Todos, quien esto escribe y usted estimado lector, vamos inexorablemente hacia la vejez. Todos estamos, como decía Heráclito de Efeso, colocados en la corriente del río del tiempo. No solo ocupamos un lugar en el espacio, sino que nos deslizamos por esa otra dimensión inasible que contabilizamos con relojes y calendarios, pero que no podemos dominar.

En el pasado, con un sentido trascendente de la existencia, se miraba a la vejez como una etapa de realización plena. Hoy, frivolizados y empobrecidos por la óptica humanista, carentes de sensibilidad espiritual, sumidos en una visión intrascendente de la existencia, la vejez ha pasado a ser la antesala de la nada. Por eso asusta y se pretende conjurar de cualquier forma.

¿No sería más sensato recapacitar acerca del sentido que tiene la existencia y entender al hombre como un ser espiritual y trascendente? En ese rumbo encontraríamos la respuesta a un problema que ninguno puede sentir como ajeno.

Salvador Dellutri

Otras reflexiones sobre la vejez son motivo de reflexiones más  optimistas:
“Que buen pacto y que honrado sería por parte de todos. Si la vejez (la estoy viviendo en mi propia casa), fuese honrada consigo misma y con su soledad, llegaría a dejar de ser soledad, para convertirse en su mejor aliado y amigo. Parece ser que cuando se llega a la vejez, olvidamos que detrás nuestro, hay más vidas que deben seguir, igual que lo hicieron en su día, los que llegan a la vejez (a Dios gracias). Hay muchos que se están quedando en cunetas, en bombardeos y atentados, esos no tendrán oportunidad de saberse queridos, esperados e incluso solos algún día. La soledad creo yo, a veces es nuestra mejor aliada e incluso necesaria, pero para ello supongo, (como hacen García Márquez y tantos otros), habrá que pactar con ella y seguir disfrutando de lo ya vivido y de lo que aún nos ofrece la vida.”

 Gustav Siebenmann propone una variante que no deja de ser inquietante: 

Acerca de la soledad en García Márquez

“Ni siquiera el personaje principal, el coronel Aureliano Buendía, llega a comprender que ‘el secreto de una buena vejez no es otra cosa que un pacto honrado con la soledad’, porque es la voz del autor quien enuncia este comentario, y no el personaje (…) Acaso sea Amaranta quien ante la muerte realiza esa moderación de las expectativas y la templanza hacia sí misma (…) La ya inconmensurable comprensión de lo que es la soledad la lleva con tranquila disposición a aceptar el propio destino  ¿Nos hallamos ante una reminiscencia de Séneca? ¿O se trata acaso de esa sabiduría que sólo llega (y sólo tiene sentido) en la vejez?”
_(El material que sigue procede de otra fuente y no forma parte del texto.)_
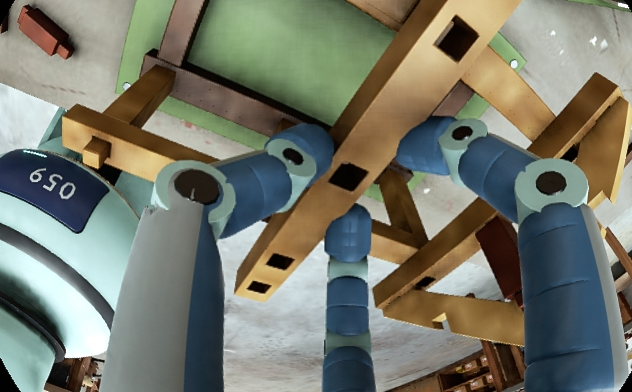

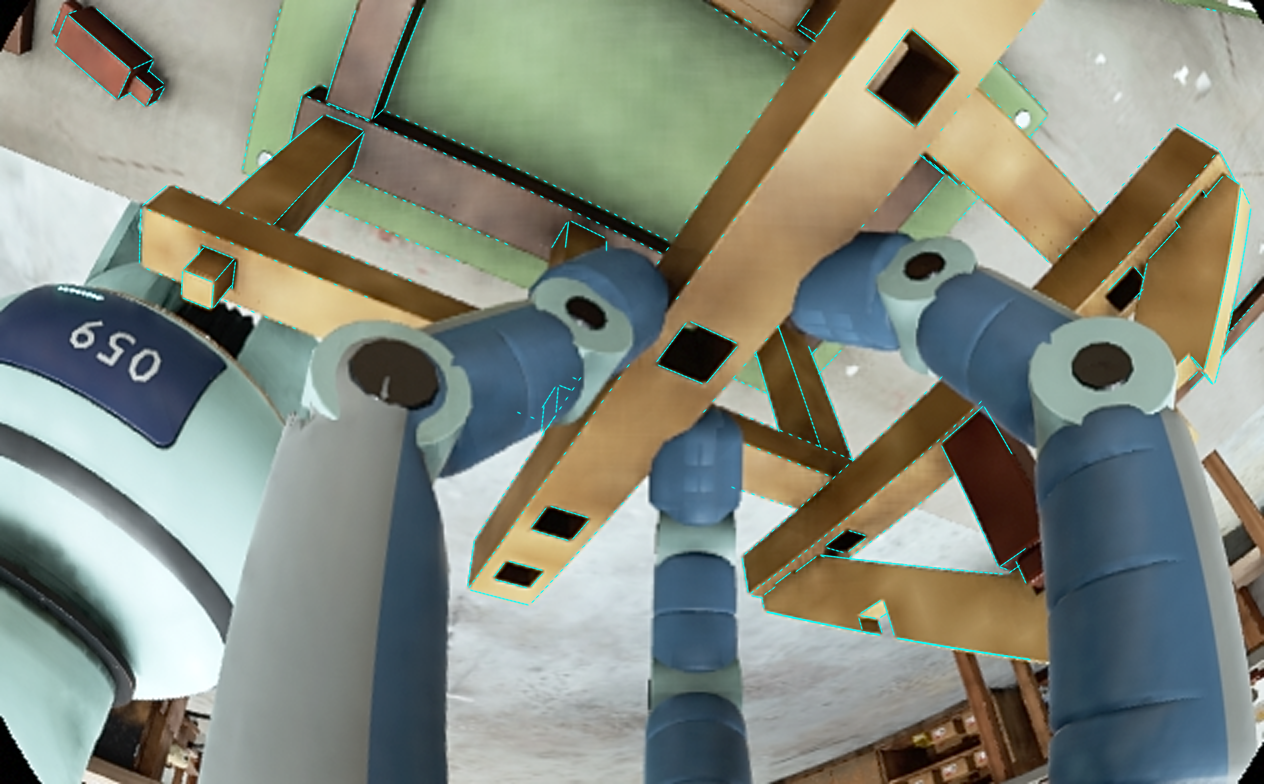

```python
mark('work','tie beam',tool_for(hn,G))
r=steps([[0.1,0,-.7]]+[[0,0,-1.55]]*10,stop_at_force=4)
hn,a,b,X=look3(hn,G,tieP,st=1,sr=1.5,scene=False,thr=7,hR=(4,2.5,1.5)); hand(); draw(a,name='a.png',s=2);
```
Gustav Siebenmann. “Fabulación sobre lo fabuloso. Acerca de Gabriel García Márquez”, en Ensayos de literatura hispanoamericana, Madrid: Taurus, 1988, p. 287.

Brice Echenique distingue entre dos formas de soledad, la masculina y la femenina, a las que atribuye características específicas:

Universo femenino o de nostalgia

“En la más famosa de las novelas hasta hoy escritas por Gabriel García Márquez, la soledad y la nostalgia son dos temas importantísimos, pero que actúan en forma diferente según se trate de los personajes masculinos o femeninos. En los hombres, la soledad y la nostalgia llegan de improviso con el amor, no así en el caso de las mujeres en que, sobre todo la soledad desempeña un papel mucho más complejo, un elemento constitutivo del juego (…) Los tipos de soledad entre los Buendía constituyen pues un sistema triangular bastante evidente.”

Alfredo Bryce Echenique. «Universo femenino o de nostalgia», en El Mundo, La Esfera, Madrid (18 julio 1992), p. 7.

Que “El secreto de una buena vejez no es otra cosa que un pacto honrado con la soledad” es un pensamiento que me seduce, me alimenta y me acompaña.
Lo que importa, en fin de cuentas, no es la vida, sino la calidad de vida.